Andan las gentes revueltas con la creencia escatológica de que, en el solsticio de invierno de este año 2012, ocurrirá el fin del mundo. Este temor se basa en que, dentro de menos de veinte días, se terminan las previsiones del calendario maya de cuenta larga, de 5125 años de duración. Según la literatura maya, los dioses crearon tres mundos, que resultaron fallidos, y uno cuarto, que tuvo éxito y prosperó, que es el actual y se convirtió en nuestro hogar. Pero cada uno de esos mundos tenía un periodo de supervivencia y al nuestro le quedan esos pocos días de vida.

Ya se sabe lo crédulo que es el personal para estas cosas catastróficas. Algunos interpretan esta previsión al pie de la letra y creen que el universo que conocemos se esfumará de un plumazo, tal vez por la colisión de un asteroide contra la Tierra, o por el efecto de algún agujero negro, o como consecuencia de una gran actividad solar, o por causa de algún otro cataclismo. Otras personas, más espirituales y optimistas, que siempre las hay, interpretan la profecía de forma más sutil, como una trasformación física o espiritual de la humanidad, que significaría el inicio de una nueva era. Permítanme disentir de unos y de otros.

La cosa del cambio empezó hace ya mucho tiempo, por los años cuarenta del siglo pasado, cuando se inventó aquel artilugio que en español se denominó, primero, calculadora y, luego, computadora u ordenador. Pero aquel armatoste extraordinario, que ocupaba habitaciones enteras, acabó convirtiéndose en algo cotidiano e imprescindible. La máquina de escribir amejorada con pantalla, el teléfono portátil, su lavadora y un sin fin de aparatos domésticos de uso cotidiano no son más que ordenadores, que son, a saber, artilugios construidos sobre una base silícea, que contiene una colección de circuitos integrados y que están programados para que realicen determinadas funciones con exactitud y rapidez. Cada vez más pequeños y funcionales, cada vez más exactos y rápidos, cada vez más versátiles y complejos.

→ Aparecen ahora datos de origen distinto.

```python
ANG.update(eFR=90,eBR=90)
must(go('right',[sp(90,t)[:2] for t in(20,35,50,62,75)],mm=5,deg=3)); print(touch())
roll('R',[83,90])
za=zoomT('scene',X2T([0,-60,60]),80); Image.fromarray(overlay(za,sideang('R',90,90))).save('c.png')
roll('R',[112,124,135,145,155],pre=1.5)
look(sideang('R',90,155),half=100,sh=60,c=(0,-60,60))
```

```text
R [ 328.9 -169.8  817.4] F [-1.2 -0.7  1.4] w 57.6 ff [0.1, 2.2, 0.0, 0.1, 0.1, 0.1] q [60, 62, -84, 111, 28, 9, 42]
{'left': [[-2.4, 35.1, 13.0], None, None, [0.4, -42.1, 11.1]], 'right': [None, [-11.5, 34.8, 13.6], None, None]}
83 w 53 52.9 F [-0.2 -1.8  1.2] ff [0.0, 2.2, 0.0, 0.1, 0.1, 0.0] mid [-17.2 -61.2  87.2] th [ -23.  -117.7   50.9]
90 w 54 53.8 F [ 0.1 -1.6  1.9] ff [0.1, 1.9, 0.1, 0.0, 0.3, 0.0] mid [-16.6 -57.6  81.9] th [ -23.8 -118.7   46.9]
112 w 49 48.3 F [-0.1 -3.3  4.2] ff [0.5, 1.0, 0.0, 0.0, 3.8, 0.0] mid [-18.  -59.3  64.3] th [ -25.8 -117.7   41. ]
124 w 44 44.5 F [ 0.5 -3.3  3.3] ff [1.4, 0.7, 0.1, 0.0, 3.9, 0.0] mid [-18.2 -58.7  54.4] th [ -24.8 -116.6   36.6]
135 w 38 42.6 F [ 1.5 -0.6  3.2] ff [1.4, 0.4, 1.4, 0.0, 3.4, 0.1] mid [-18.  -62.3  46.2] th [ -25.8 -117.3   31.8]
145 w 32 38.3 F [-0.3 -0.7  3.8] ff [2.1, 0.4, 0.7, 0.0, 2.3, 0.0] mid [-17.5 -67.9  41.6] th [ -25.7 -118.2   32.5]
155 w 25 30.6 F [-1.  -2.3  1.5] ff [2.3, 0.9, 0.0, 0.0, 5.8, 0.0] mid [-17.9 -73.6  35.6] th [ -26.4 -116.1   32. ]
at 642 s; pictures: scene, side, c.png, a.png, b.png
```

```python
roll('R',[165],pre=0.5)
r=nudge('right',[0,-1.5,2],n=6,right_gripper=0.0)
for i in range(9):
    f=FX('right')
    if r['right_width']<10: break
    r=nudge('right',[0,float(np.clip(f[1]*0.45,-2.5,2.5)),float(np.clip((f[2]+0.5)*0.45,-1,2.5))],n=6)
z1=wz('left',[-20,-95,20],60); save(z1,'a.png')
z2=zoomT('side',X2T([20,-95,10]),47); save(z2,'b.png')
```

A las puertas de ese presunto fin del mundo, hemos conocido un aparato de estos, que se llama «Spaun» y que inventó un tal Chris Eliasmith, profesor de una universidad canadiense. Lo impresionante de este cerebro electrónico es que puede responder al cuestionario de inteligencia Raven, que mide la capacidad de resolución de situaciones inesperadas a partir de los cinco años, con sólo una décima menos de aciertos que un ser humano. Pero tal vez le supere otro, que es el del profesor americano David Fogel, que anduvo por Mieres estos días pasados, consistente en un trasto que juega al ajedrez y que, además, es autodidacta, porque es capaz de aprender de la experiencia de las jugadas anteriores. Imagínese ambos ordenadores juntos en uno.

Pienso que ese sea el fin de este mundo y el nacimiento de uno nuevo, con hospitales en los que nos opere un ordenador tan preciso e inteligente que pueda aprender de su propia experiencia, o con juzgados en los que nos dirima nuestras querellas una máquina impecablemente justa porque pueda tener en cuenta todas las infinitas particularidades de cada caso, o con vehículos que no precisen ser conducidos porque ellos mismos sepan cómo transitar en cualquier circunstancia. En ese nuevo mundo feliz, lo único que no podremos esperar es que esos ordenadores mejoren a los políticos actuales, porque, siendo autodidactas, pronto aprenderán también los manejos del cargo y a cobrar su porqué.